- Italian promotional release poster
- Genre: Action; Drama;
- Created by: Elena Bucaccio; Francesco Arlanch;
- Directed by: Adam Bernstein; Giacomo Martelli;
- Starring: Jesse Williams; Jordan Alexandra; Maria Chiara Giannetta; Antonio Gerardi; Sam Haygarth; Tommaso Ragno; Pierpaolo Spollon [it]; Amanda Campana [it]; Jess Khan-Lee; Chloé Hirschman; Jess Liaudin;
- Music by: Anton Sanko
- Country of origin: Italy
- Original language: English
- No. of seasons: 1
- No. of episodes: 6

Production
- Executive producers: Daniele Passani; Corrado Trionfera; Jesse Williams; Adam Bernstein; Matthew Parkhill; Matilde Bernabei;
- Producer: Luca Bernabei [it]
- Cinematography: Alessandro Pesci
- Editors: Sadaf Nazari; Davide Miele;
- Running time: 39–43 minutes
- Production companies: Amazon MGM Studios; Lux Vide;

Original release
- Network: Amazon Prime Video
- Release: 24 September 2025

= Hotel Costiera =

Italian television series

Hotel Costiera is an English-language Italian action drama television series created by Elena Bucaccio and Francesco Arlanch.

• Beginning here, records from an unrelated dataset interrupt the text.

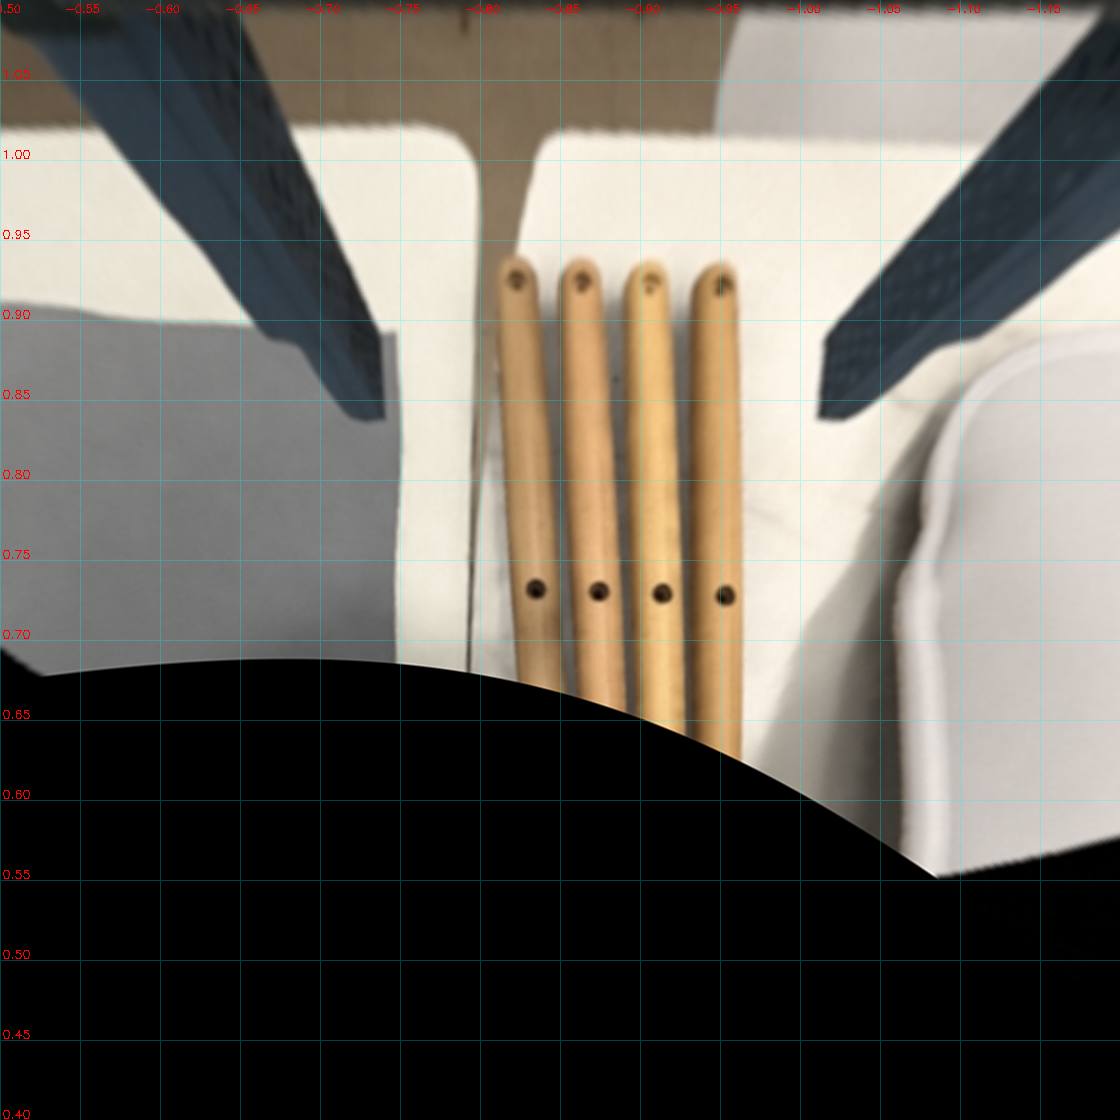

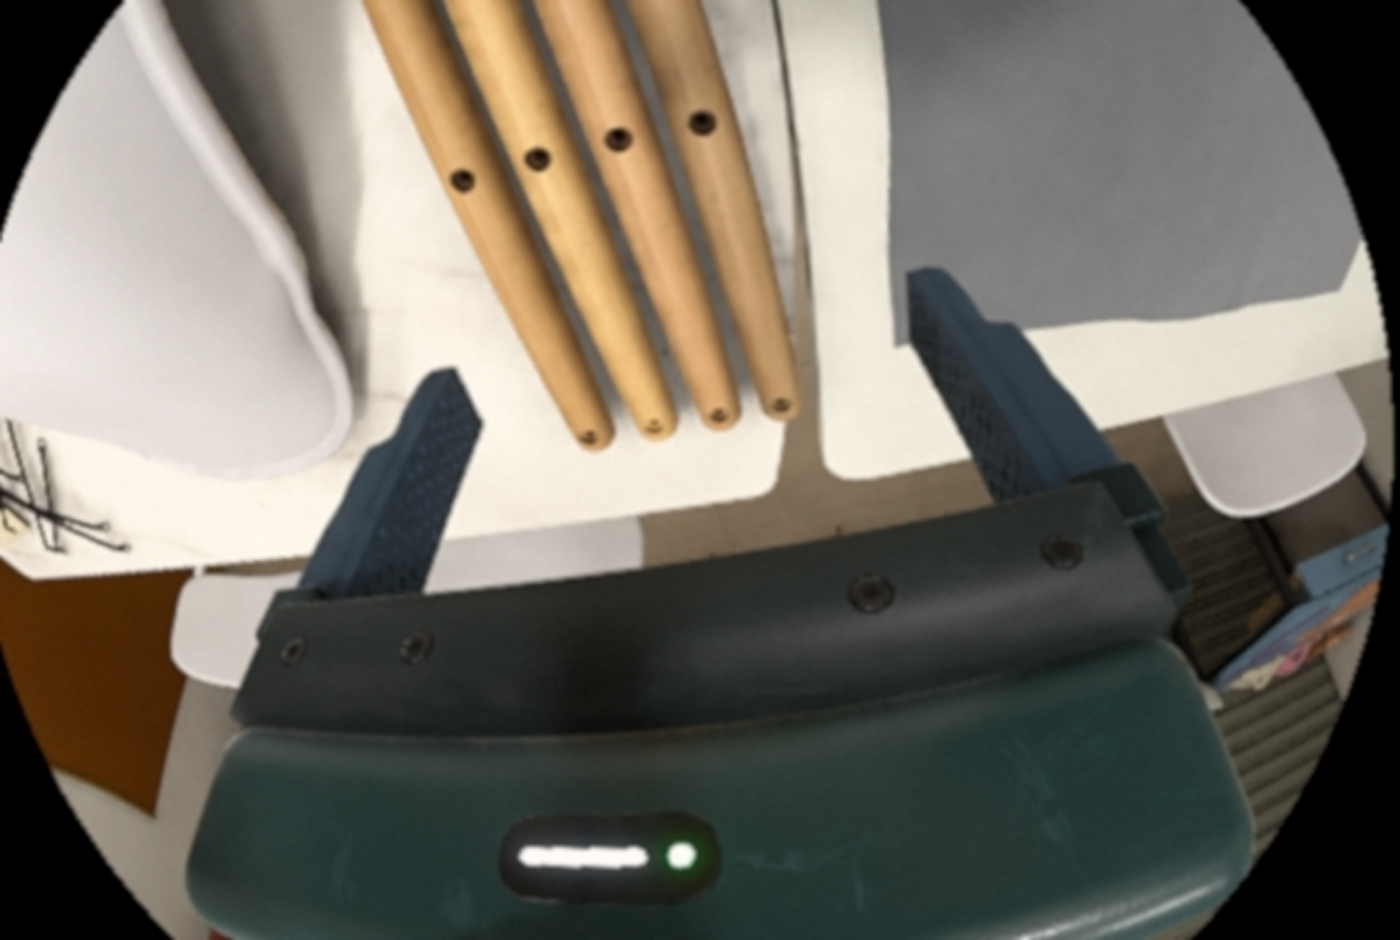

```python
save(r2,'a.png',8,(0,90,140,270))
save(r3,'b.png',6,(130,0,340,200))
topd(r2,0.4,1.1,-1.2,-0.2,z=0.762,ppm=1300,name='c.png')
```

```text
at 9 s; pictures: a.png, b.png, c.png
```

It stars Jesse Williams as Daniel "DD" De Luca, a fixer at a luxury hotel on the Amalfi Coast. It was released on Amazon Prime Video on 24 September 2025. In December 2025, the series was canceled after one season.

==Premise==
Daniel De Luca, a former Marine, returns to Italy to work at a luxury hotel in Positano. Shortly thereafter, the owner's daughter disappears, and De Luca is tasked with finding her.

==Cast and characters==
===Main===
- Jesse Williams as Daniel "DD" De Luca
- Jordan Alexandra as Genny
- Maria Chiara Giannetta as Adele, the general manager of the Hotel Costiera and Augusto's older daughter
- Antonio Gerardi as Bignè, a former criminal turned bar owner serving as Daniel's trusted informant
- Sam Haygarth as Tancredi
- Tommaso Ragno as Augusto, the owner of the Hotel Costiera
- Pierpaolo Spollon as Bruno
- Amanda Campana as Alice, Augusto's younger daughter and Adele's younger sister
- Jess Khan-Lee as April Mackenzie
- Chloé Hirschman as Sabine
- Jess Liaudin as Le Bris

===Supporting===
- Alejandra Onieva as Sheryl
- James Faulkner as Aaron Tarsky
- Ellie Pierce as Julia Tarsky
- Christy Meyer as Jackie Tarsky
- Elettra Lamborghini as Elettra
- Domenico Cuomo as Dario
- Cristina Donadio as Teresa
- Nunzia Schiano as Nonna
- Giovanni Ludeno as Ferdinando Esposito
- Jean-Hugues Anglade as Laurent
- Emilien Vekemans as Bastien

==Episodes==

| No. | Title | Directed by | Written by | Original release date |
|---|---|---|---|---|
| 1 | "Sheryl" | Adam Bernstein | Elena Bucaccio, Matthew Parkhill, and Francesco Arlanch | 24 September 2025 |
| 2 | "Richard" | Adam Bernstein | Elena Bucaccio, Matthew Parkhill, and Francesco Arlanch | 24 September 2025 |
| 3 | "April" | Adam Bernstein | Story by : Francesco Arlanch and Elena Bucaccio Teleplay by : Francesco Arlanch & Elena Bucaccio and Trey Ellis | 24 September 2025 |
| 4 | "Hassan" | Giacomo Martelli | Francesco Arlanch, Elena Bucaccio, James Dormer, and Matthew Parkhill | 24 September 2025 |
| 5 | "Bruno" | Giacomo Martelli | Francesco Arlanch, Elena Bucaccio, and Matthew Parkhill | 24 September 2025 |
| 6 | "Alice" | Giacomo Martelli | Matthew Parkhill | 24 September 2025 |

==Production==
The series was announced in mid-2023. It was originally written in Italian, but later translated to English. Jesse Williams was announced as a cast member on 27 February 2024. Filming began in late February 2024, and took place in Positano and around the Amalfi Coast.

On December 10, 2025, Amazon Prime Video canceled Hotel Costiera after one season.

==Release==
Promotional stills were released in July 2024, and the series was previewed at Series Mania in March 2025. It was also previewed at the Taormina Film Fest in June 2025. A trailer was released on 25 August 2025. The series was released on Amazon Prime Video on 24 September 2025.

==Reception==
The review aggregator website Rotten Tomatoes reported an 89% approval rating based on 9 critic reviews. Metacritic, which uses a weighted average, gave a score of 54 out of 100 based on 4 critics, indicating "mixed or average".